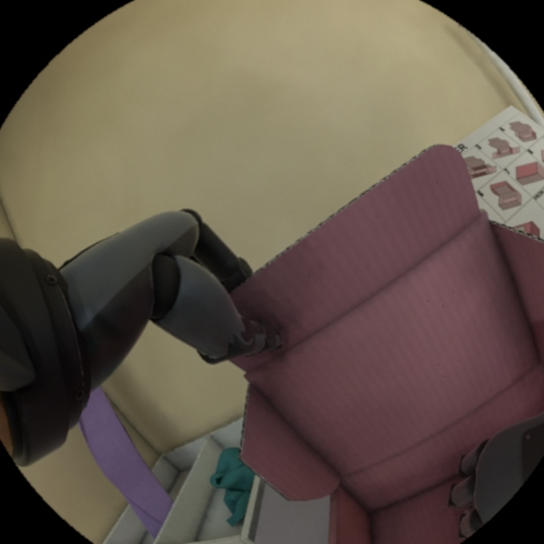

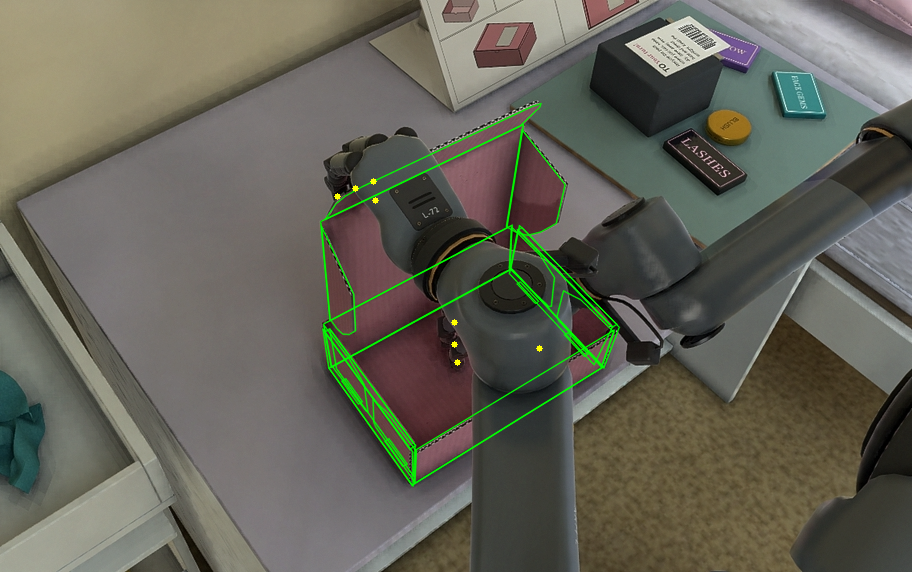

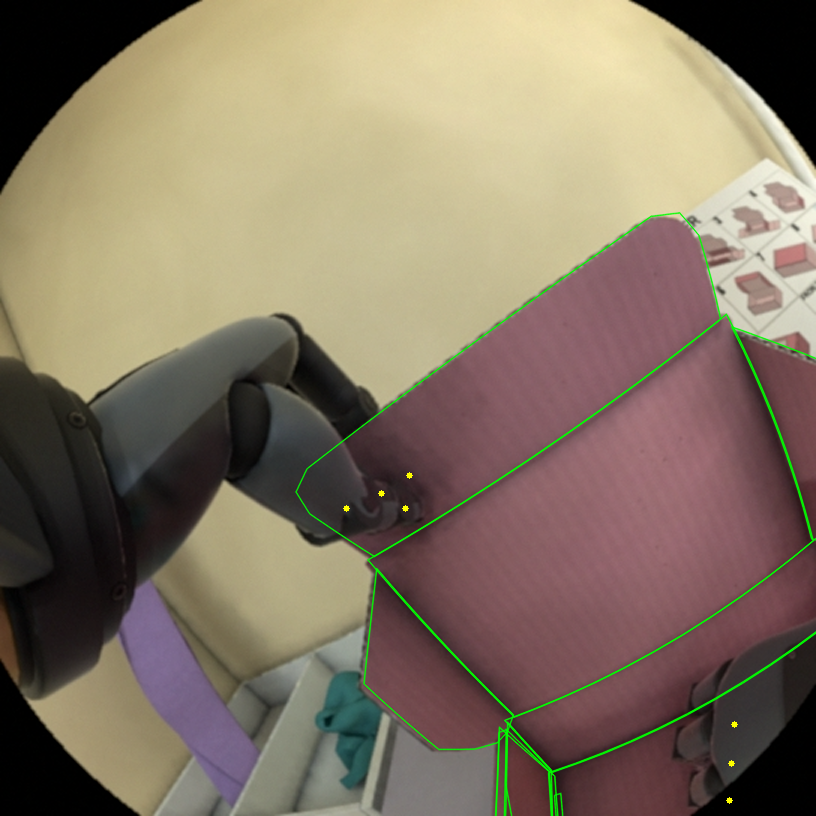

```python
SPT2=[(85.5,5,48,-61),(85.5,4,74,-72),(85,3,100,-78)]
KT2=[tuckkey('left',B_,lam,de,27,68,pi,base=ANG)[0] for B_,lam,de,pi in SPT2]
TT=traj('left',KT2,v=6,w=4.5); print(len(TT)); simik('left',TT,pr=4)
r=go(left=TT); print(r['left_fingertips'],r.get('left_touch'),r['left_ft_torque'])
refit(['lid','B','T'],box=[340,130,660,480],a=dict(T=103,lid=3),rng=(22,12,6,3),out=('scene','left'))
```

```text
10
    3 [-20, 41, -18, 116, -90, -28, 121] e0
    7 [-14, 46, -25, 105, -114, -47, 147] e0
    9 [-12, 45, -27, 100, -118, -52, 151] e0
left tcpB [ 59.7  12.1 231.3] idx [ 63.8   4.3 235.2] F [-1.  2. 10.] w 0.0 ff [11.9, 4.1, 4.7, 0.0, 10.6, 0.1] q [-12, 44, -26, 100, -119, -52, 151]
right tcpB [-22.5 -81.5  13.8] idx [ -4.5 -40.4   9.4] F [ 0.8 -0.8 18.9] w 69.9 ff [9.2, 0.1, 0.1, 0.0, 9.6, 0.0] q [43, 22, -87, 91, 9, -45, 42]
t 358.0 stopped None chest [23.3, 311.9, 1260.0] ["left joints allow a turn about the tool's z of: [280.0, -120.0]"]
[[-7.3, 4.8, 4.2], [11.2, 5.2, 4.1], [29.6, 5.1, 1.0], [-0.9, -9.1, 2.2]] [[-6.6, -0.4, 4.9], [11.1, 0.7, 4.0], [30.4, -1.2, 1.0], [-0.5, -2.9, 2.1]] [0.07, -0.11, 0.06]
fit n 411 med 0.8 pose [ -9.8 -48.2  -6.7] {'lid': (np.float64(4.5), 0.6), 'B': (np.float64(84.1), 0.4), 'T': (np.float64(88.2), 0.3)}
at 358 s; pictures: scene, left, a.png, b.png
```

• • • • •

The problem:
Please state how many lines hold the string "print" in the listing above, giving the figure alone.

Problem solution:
2